Reader comments for this new collection appear from Gay Writers Daniel Torres and Luis (Bronco) Castro. Alma Simounet, a professor at UPR, also endorses the collection with her comments. I do not wish to spill the beans on the poetic gems in this collection but I do urge the readers of Diálogo to place their orders through Editorial Atabex or Lulu.com.
“Aliens in NYC” is a magnificent collection for those of us interested in the subject of exile and it adds a new dimension to the subject, the multilayered lives of body and mind of those who migrate. Matos Cintrón shows in this collection that she is a relevant artist populating the decades of this new Millennium with much to teach and much to offer on migrant history and American literature and culture.
Six Nations
It’s been three days of moon
and the woodland of the reservation blazes,
six nations reduced to the valley of Onondaga.
Three days of moon scorching the forest
even as the tender daughters dance in the city
the ritual song of the Moccasins, an imaginary rest between the battles
against the pale faces.
In the ancient region of the eagle and the tiger
it’s been three days of burning forests in oblivion
while in the city,
where the original fountains of incandescent gold no longer flow,
the chieftain recounts the legend of the vain young woman
whose face was erased one day by the gods.
Chief of Six Indian nations now reduced
to a dull and wretched dance offering in the epicenter of the city
under the reflecting lights, where your triple image soars
to the region where petrified torrents of sun once flowed ,
while the forest seethes in the reservation.
Nemir Matos Cintron (Translated by Luzma Umpierre)
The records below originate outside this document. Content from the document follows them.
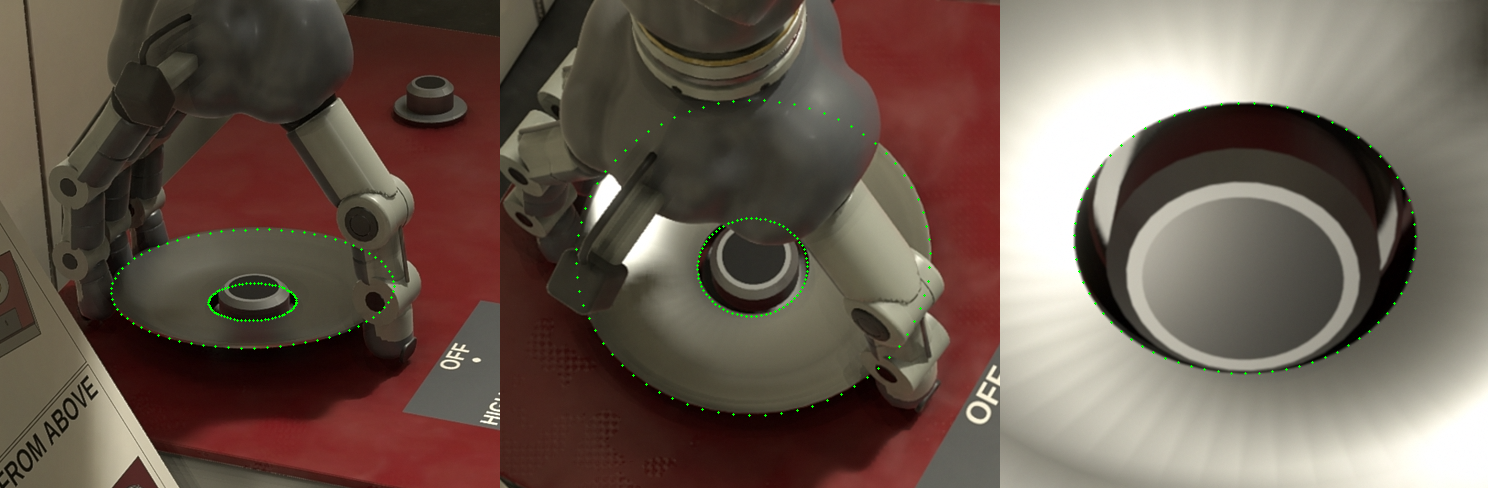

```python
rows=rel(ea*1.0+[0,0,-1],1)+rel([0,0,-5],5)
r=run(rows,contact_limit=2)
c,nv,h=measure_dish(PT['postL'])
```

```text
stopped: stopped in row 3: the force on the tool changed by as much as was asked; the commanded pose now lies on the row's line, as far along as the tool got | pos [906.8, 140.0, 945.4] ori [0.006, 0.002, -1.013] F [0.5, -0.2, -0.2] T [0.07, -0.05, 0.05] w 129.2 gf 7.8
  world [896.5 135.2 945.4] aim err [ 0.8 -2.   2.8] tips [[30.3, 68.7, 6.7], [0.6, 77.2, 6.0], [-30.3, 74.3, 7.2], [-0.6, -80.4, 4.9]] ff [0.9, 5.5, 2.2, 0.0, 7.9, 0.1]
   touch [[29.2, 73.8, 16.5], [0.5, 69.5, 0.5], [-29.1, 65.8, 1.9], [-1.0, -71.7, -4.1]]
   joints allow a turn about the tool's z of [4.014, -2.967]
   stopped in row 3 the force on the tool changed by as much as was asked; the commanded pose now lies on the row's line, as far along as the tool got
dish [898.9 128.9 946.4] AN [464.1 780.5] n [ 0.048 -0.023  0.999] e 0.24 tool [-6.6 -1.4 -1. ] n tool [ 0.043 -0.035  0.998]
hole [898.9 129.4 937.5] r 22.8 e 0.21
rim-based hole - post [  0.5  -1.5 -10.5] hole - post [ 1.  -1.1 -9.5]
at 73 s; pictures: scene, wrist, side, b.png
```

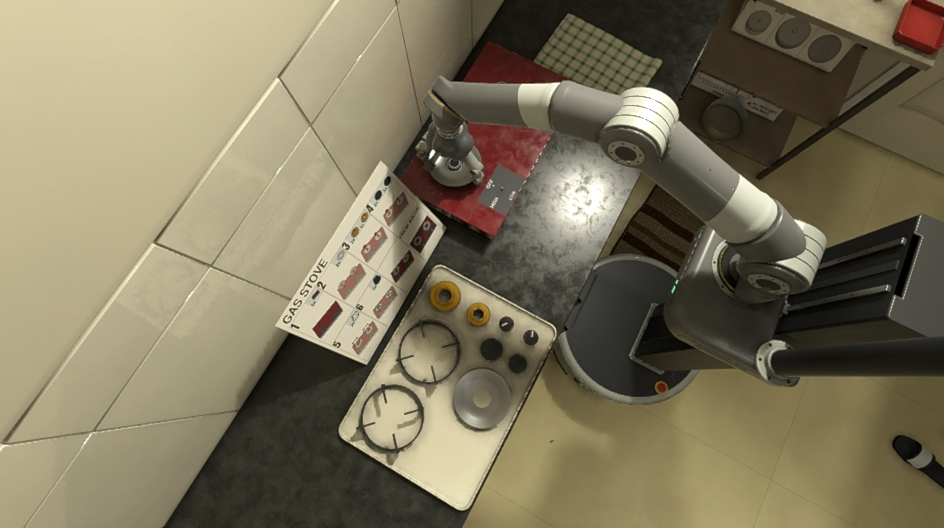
*The author is a Puerto Rican Poet, Scholar, Human Rights Advocate
Nota aclaratoria: Este texto fue editado a petición de la autora el 15 de diciembre de 2011: "Carlos Rodriguez's presentation of Ms.Matos Cintron occurred not at the MLA but at the Puerto Rican Studies Association meeting in 2008. Unfortunately, I had relied on the poet's memory and not done that particular research. I apologize. Carlos Rodriguez and others on the island were always inclusive of Ms. Matos. She certainly does not owe anything to anyone but herself. As I said in a public note "Yo fui solo la nota rota que completo el arpegio de dos grandes poetas": one of the word(Ms.Matos-Cintron) and another one from the poetry of art(Yolanda V. Fundora). My profound gratitude to Dialogo for allowing me to correct accuracy."